For years, Michigan officials have fretted about the ever-growing list of overdue maintenance needs at their 103 state parks: roads and trails, water and sewer systems, restrooms and electrical infrastructure. All are in dire need of replacement or repair — with a price tag that exceeds a quarter-billion dollars according to The Pew Charitable Trusts.
“A lot of these parks are coasting on the fumes of the investments we made in the ‘60s and ‘70s,” said Dan Eichinger, director of the Michigan Department of Natural Resources. “We’ve had this $264 million millstone around our neck.”
Much of that aging infrastructure was pushed to the limit last year, as the pandemic drove people outdoors in record numbers.
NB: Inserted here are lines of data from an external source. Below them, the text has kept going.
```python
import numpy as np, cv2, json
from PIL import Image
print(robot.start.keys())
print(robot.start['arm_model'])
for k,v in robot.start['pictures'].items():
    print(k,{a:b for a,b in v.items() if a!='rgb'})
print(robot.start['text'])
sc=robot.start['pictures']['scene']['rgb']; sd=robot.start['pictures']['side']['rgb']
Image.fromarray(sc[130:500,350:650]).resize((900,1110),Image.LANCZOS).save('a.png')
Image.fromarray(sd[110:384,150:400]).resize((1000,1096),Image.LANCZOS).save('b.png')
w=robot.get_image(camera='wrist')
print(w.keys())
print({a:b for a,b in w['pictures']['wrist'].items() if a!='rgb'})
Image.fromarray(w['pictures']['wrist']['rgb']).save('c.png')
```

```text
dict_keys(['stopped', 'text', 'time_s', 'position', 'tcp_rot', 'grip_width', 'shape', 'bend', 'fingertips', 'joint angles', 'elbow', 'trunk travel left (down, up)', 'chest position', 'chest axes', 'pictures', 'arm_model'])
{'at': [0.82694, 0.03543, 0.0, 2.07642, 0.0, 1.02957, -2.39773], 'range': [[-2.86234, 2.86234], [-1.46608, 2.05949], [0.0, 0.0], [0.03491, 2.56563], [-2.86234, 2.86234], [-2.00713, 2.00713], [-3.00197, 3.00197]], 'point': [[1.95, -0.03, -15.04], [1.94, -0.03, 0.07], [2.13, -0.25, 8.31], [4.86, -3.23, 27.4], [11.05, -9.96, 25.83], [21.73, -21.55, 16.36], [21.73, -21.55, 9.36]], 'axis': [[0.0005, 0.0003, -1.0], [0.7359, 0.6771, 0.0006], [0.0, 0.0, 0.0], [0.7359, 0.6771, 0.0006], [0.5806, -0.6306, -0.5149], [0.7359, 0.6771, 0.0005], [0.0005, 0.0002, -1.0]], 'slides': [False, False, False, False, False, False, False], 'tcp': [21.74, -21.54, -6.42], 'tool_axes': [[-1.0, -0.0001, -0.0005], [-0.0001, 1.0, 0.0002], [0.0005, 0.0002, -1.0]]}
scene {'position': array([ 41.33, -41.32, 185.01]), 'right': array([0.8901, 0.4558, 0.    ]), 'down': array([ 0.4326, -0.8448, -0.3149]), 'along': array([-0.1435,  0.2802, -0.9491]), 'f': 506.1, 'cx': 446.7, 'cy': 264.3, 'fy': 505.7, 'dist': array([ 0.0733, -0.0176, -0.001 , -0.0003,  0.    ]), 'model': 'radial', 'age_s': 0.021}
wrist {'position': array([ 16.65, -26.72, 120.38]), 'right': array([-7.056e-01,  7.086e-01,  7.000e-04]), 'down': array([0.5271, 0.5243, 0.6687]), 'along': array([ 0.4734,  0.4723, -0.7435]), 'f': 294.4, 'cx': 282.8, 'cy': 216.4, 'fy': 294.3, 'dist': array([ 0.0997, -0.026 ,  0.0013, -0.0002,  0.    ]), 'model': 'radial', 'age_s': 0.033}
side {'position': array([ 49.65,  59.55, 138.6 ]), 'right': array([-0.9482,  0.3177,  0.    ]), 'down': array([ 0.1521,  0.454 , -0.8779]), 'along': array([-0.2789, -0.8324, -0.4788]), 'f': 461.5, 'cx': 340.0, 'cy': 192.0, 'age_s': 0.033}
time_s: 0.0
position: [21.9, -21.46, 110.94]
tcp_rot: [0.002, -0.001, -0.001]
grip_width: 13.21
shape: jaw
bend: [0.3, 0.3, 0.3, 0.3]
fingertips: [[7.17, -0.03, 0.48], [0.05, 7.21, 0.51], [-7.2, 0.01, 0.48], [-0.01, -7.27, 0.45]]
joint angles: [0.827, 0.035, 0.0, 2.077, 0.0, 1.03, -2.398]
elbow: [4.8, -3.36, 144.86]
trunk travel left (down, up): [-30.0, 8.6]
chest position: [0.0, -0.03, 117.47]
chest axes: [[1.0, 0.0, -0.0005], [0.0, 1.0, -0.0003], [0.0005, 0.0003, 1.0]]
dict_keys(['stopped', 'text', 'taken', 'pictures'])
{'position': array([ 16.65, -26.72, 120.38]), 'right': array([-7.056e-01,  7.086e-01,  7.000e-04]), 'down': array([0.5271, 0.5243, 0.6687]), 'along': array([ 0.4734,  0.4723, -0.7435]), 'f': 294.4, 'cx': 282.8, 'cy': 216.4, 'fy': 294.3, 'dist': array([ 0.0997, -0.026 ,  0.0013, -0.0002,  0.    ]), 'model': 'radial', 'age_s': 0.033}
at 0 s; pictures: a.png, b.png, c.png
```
Michigan state parks saw 36 million visitors in 2020, up from 27 million in a typical year. State leaders expect that demand to continue.
So when the American Rescue Plan dropped more than $6 billion in federal funds into the state’s coffers this year, state leaders saw a chance to finally fix their parks. Gov. Gretchen Whitmer, a Democrat, has proposed investing $250 million of the aid into the maintenance backlog at state parks. That’s more than 10 times what the state spends on park infrastructure in an average year. Michigan’s parks budget, for both operations and capital work, is about $100 million annually.
“None of us could have predicted this opportunity to resolve the infrastructure backlog on a much shorter timescale,” Eichinger said. “We’re talking about a quarter of a billion dollars and the ability to correct all of the sins of the past 50, 60, 70 years. We’ve got to take advantage of this moment.”
Michigan isn’t alone. Nearly every state saw a surge in visitors to its state parks during the pandemic, which brought attention to the maintenance and upgrades necessary to deal with the record crowds.
State park leaders say their agencies are among the first to be targeted for budget cuts during tough economic times. Between 2008 and 2019, spending on state park operations fell from $3 billion to $2.5 billion nationwide, according to the Property and Environmental Research Center, a Montana-based free market environmental think tank.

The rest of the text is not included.